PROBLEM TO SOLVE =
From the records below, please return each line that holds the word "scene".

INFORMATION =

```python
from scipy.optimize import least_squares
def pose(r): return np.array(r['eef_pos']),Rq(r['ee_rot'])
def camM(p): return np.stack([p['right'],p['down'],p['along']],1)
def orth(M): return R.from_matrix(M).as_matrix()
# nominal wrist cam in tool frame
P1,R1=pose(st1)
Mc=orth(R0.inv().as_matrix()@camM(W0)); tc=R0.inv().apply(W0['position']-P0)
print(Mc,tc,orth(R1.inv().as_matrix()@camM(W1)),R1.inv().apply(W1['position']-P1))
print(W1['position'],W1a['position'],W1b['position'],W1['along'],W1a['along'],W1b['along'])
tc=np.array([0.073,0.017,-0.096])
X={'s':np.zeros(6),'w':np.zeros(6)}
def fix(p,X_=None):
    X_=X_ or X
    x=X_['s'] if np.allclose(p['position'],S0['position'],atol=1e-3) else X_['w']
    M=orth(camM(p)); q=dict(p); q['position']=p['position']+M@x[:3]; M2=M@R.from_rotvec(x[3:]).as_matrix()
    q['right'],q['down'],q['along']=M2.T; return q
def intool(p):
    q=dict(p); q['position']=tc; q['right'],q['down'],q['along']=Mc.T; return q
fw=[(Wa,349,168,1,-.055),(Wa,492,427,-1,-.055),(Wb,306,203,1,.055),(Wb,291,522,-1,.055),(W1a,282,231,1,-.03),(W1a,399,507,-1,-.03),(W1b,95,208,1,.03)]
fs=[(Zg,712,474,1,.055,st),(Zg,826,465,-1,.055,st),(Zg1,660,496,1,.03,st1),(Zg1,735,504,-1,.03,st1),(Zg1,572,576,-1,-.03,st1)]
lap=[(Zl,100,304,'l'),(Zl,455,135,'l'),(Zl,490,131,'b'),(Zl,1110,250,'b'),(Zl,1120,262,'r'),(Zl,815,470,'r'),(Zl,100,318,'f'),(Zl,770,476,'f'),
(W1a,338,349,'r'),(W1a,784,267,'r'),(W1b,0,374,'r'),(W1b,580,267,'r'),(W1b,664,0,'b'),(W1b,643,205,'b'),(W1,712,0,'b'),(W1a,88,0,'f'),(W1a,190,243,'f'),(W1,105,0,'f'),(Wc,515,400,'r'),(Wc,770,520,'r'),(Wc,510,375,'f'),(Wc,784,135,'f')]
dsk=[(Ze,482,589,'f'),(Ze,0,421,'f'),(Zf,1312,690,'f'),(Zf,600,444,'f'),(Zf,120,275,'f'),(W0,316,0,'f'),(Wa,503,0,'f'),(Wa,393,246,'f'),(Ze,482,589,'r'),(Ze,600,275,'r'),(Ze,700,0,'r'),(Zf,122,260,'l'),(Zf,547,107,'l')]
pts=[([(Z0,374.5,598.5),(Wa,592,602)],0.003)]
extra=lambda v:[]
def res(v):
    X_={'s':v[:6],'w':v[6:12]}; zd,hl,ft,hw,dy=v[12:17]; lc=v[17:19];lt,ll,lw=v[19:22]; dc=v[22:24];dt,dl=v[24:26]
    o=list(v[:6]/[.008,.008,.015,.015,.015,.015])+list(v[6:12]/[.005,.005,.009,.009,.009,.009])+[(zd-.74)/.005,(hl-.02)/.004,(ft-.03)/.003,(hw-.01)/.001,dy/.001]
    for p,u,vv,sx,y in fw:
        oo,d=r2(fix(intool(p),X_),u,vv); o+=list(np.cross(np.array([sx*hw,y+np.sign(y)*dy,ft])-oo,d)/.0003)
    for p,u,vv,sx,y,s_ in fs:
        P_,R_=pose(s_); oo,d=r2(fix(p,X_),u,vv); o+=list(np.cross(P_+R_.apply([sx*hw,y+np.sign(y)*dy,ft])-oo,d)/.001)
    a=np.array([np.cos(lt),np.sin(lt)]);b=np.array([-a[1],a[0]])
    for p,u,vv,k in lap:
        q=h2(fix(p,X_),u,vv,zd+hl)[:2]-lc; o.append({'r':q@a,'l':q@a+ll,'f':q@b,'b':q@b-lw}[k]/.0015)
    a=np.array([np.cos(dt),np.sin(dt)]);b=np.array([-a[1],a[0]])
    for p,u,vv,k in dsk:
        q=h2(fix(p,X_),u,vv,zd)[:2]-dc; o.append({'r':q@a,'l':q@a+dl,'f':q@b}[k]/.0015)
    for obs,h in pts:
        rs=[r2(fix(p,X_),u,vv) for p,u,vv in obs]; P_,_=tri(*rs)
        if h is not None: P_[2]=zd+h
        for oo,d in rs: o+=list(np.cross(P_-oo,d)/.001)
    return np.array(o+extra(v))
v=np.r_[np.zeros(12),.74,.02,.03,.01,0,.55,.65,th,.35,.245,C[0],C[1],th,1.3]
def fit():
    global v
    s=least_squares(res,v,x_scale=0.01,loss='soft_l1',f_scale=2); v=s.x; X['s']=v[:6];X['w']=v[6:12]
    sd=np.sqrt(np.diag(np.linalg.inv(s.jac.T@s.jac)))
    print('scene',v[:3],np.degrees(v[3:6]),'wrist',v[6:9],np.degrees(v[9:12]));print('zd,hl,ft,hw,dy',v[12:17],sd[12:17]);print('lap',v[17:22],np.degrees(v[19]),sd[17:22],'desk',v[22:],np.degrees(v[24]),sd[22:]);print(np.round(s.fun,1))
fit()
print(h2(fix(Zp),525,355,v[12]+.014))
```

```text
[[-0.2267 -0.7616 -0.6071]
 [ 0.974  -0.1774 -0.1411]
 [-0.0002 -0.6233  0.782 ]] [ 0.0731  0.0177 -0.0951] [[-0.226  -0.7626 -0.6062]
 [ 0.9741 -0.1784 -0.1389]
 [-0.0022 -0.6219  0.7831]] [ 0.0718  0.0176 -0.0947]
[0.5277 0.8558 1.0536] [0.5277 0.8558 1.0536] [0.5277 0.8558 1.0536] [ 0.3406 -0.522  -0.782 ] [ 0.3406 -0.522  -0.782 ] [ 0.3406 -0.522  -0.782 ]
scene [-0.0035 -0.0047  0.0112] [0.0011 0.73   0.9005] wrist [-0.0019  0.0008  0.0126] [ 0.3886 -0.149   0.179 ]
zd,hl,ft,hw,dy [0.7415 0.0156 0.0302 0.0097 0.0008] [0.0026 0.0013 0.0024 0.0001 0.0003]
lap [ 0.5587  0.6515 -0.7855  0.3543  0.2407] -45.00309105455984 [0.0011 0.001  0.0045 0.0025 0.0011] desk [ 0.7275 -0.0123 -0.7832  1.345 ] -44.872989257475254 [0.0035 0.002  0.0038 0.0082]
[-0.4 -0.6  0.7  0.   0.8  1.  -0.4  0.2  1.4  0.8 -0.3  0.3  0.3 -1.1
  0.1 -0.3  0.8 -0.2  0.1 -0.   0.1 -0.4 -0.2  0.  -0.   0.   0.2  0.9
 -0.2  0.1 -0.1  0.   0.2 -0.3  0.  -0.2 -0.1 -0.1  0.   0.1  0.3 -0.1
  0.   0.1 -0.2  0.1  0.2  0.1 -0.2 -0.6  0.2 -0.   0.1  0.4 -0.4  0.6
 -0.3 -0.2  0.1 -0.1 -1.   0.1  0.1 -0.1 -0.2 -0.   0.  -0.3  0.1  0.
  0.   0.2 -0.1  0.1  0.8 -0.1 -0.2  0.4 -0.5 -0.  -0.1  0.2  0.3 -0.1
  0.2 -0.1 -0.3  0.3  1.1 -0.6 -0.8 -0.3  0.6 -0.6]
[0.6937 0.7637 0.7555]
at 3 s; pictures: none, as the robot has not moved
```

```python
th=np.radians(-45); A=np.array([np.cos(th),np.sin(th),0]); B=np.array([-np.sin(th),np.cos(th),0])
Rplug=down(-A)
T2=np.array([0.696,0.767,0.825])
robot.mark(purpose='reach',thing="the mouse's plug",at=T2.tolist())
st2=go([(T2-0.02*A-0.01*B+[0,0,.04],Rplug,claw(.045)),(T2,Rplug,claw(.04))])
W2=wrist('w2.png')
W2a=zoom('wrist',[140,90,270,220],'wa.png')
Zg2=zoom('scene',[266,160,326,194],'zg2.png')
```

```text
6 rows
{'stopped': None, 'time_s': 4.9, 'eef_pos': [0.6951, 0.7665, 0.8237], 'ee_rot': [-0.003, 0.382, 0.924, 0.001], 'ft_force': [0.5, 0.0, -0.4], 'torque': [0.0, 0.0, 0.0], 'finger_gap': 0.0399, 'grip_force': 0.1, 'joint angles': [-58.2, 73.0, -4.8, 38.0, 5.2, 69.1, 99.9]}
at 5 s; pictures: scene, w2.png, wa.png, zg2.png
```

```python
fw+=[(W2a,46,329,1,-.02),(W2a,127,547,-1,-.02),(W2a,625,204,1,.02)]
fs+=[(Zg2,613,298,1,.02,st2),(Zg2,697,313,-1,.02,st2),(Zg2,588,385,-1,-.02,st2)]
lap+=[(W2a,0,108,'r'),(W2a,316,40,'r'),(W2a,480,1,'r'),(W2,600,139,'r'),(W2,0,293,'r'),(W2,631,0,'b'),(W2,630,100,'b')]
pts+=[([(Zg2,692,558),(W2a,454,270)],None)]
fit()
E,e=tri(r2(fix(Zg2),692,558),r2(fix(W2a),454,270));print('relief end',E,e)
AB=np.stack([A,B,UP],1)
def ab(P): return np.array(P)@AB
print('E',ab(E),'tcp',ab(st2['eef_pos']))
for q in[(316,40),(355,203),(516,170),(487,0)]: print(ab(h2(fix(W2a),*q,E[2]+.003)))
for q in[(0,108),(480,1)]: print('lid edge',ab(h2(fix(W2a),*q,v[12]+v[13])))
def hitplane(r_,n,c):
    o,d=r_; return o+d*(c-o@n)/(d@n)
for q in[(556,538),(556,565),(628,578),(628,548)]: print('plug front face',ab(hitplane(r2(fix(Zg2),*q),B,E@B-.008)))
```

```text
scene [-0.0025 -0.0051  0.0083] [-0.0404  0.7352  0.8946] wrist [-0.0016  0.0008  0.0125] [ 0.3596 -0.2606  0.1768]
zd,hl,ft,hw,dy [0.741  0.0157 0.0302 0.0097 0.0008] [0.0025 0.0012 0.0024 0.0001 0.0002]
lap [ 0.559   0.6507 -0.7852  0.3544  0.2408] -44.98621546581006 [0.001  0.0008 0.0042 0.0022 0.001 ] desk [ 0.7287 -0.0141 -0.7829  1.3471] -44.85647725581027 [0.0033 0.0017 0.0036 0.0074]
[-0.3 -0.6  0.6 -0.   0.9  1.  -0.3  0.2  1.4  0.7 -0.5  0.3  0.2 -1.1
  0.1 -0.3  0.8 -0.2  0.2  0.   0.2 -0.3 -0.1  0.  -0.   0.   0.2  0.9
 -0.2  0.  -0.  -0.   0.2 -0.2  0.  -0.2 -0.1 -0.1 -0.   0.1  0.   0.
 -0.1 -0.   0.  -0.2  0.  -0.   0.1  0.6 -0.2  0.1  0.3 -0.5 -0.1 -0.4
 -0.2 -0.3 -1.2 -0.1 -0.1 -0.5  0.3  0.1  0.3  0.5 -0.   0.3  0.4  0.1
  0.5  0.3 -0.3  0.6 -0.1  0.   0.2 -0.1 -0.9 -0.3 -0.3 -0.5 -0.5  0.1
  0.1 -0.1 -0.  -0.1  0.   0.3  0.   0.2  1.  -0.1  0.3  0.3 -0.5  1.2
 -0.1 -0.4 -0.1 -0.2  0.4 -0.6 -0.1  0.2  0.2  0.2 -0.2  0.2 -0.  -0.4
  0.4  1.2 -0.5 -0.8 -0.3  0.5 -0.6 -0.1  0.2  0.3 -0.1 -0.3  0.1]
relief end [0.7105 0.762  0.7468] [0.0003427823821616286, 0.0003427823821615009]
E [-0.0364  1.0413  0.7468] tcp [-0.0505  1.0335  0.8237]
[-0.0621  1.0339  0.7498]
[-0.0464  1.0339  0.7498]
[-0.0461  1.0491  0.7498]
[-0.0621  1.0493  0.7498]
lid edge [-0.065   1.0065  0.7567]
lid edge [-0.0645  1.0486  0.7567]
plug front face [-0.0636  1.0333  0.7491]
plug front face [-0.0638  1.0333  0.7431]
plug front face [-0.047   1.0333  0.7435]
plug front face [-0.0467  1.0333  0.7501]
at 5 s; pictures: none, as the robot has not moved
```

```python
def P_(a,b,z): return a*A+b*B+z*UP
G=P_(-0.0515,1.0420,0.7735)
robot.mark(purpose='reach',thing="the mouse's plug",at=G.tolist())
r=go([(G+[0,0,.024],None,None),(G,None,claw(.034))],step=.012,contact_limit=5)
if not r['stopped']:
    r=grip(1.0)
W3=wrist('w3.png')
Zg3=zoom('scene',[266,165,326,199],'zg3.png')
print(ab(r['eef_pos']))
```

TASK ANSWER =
    print('scene',v[:3],np.degrees(v[3:6]),'wrist',v[6:9],np.degrees(v[9:12]));print('zd,hl,ft,hw,dy',v[12:17],sd[12:17]);print('lap',v[17:22],np.degrees(v[19]),sd[17:22],'desk',v[22:],np.degrees(v[24]),sd[22:]);print(np.round(s.fun,1))
scene [-0.0035 -0.0047  0.0112] [0.0011 0.73   0.9005] wrist [-0.0019  0.0008  0.0126] [ 0.3886 -0.149   0.179 ]
Zg2=zoom('scene',[266,160,326,194],'zg2.png')
at 5 s; pictures: scene, w2.png, wa.png, zg2.png
scene [-0.0025 -0.0051  0.0083] [-0.0404  0.7352  0.8946] wrist [-0.0016  0.0008  0.0125] [ 0.3596 -0.2606  0.1768]
Zg3=zoom('scene',[266,165,326,199],'zg3.png')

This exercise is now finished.